THE manifestos are being published and with them the promises carefully designed to win your vote.

One issue which catches my attention is low pay, whether it is election time or not, so I have been keeping an eye on the pledges.

All parties agree they want to increase the National Minimum Wage, but over a number of years. At the same time they would want others' wages to also grow so no real change in terms of the pay gap.

Then there is the increase in the income tax threshold badged as taking more people out of tax.

The LibDems have claimed this as one of their successes in coalition with the Tories who have pledged to increase the threshold further to £12,500.

That's £250 a week or £6.86 an hour for a 35 hour week.

This is a tax cut for everyone earning above that and for people earning the minimum wage of £6.50 means a lot less than someone earning more than double who earn enough to pay tax and benefit from the tax cut.

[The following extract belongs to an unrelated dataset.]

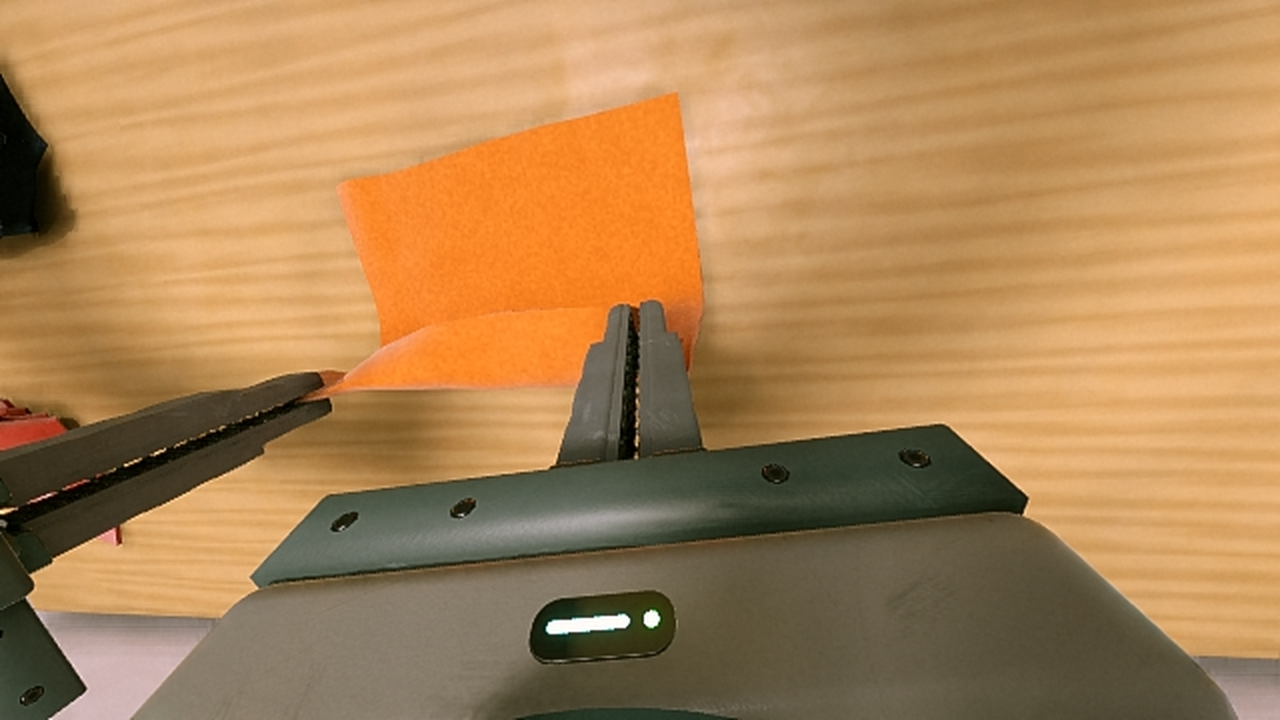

Why not ensure workers are paid a level where they could pay tax. Unlike some corporations and certain wealthy celebrated individuals most workers want to pay their fair share and contribute to the services we all use.

It is a patronising policy to say 'you don't earn enough so you can be let off with paying your tax. While at the same time the same policy is benefitting people who earn far more by cutting their tax bill.

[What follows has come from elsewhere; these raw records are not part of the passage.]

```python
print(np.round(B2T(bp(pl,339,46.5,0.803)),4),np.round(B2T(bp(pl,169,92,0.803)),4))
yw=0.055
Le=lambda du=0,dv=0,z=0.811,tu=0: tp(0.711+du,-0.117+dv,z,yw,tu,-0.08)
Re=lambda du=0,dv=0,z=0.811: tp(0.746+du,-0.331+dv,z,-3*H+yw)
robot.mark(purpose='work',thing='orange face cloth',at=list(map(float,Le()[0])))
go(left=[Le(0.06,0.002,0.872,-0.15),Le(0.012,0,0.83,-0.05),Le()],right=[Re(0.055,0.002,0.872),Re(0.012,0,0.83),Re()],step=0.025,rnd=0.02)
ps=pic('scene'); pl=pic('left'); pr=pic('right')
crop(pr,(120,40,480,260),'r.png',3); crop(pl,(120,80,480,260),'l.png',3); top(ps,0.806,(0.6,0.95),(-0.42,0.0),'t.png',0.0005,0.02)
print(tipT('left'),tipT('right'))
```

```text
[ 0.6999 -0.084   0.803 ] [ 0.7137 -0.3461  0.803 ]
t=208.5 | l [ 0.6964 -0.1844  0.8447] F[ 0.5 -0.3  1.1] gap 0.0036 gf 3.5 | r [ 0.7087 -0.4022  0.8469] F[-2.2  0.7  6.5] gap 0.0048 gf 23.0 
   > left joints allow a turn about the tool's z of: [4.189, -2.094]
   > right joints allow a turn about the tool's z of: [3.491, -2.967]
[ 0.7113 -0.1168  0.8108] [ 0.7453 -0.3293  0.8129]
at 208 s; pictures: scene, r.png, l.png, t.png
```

In the Conservative manifesto David Cameron writes "cutting the taxes of the lowest paid and helping them stand on their own two feet is the most effective poverty-tackling measure there is".

The same measure he said helped 260,000 low paid workers in Scotland but also 2.3m others on higher earnings.

At the higher end the Conservative government has already cut tax for those earning above £150,000 by cutting the top rate from 50p to 45p.

In the middle it wants to raise the 40p threshold to 50,000 a tax cut for 800,000 people.

The proposed further lower rate threshold increase will benefit 30m across the UK, it is first and foremost a tax cut.

A tax cut for the majority dressed up as helping the poor and it has to be funded by cuts to public services which people on lower incomes depend on more. Double whammy indeed.

So what's the solution? Why not increase the National Minimum Wage to a level where people can enjoy a decent standard of living and pay some tax.

The National Minimum Wage for a full time worker should be above the income tax threshold.

That way the tax revenue increases, less is spend on in work benefits so the welfare budget is reduced without having to resort to punitive sanctions and working people get a fair days pay for a fair days work.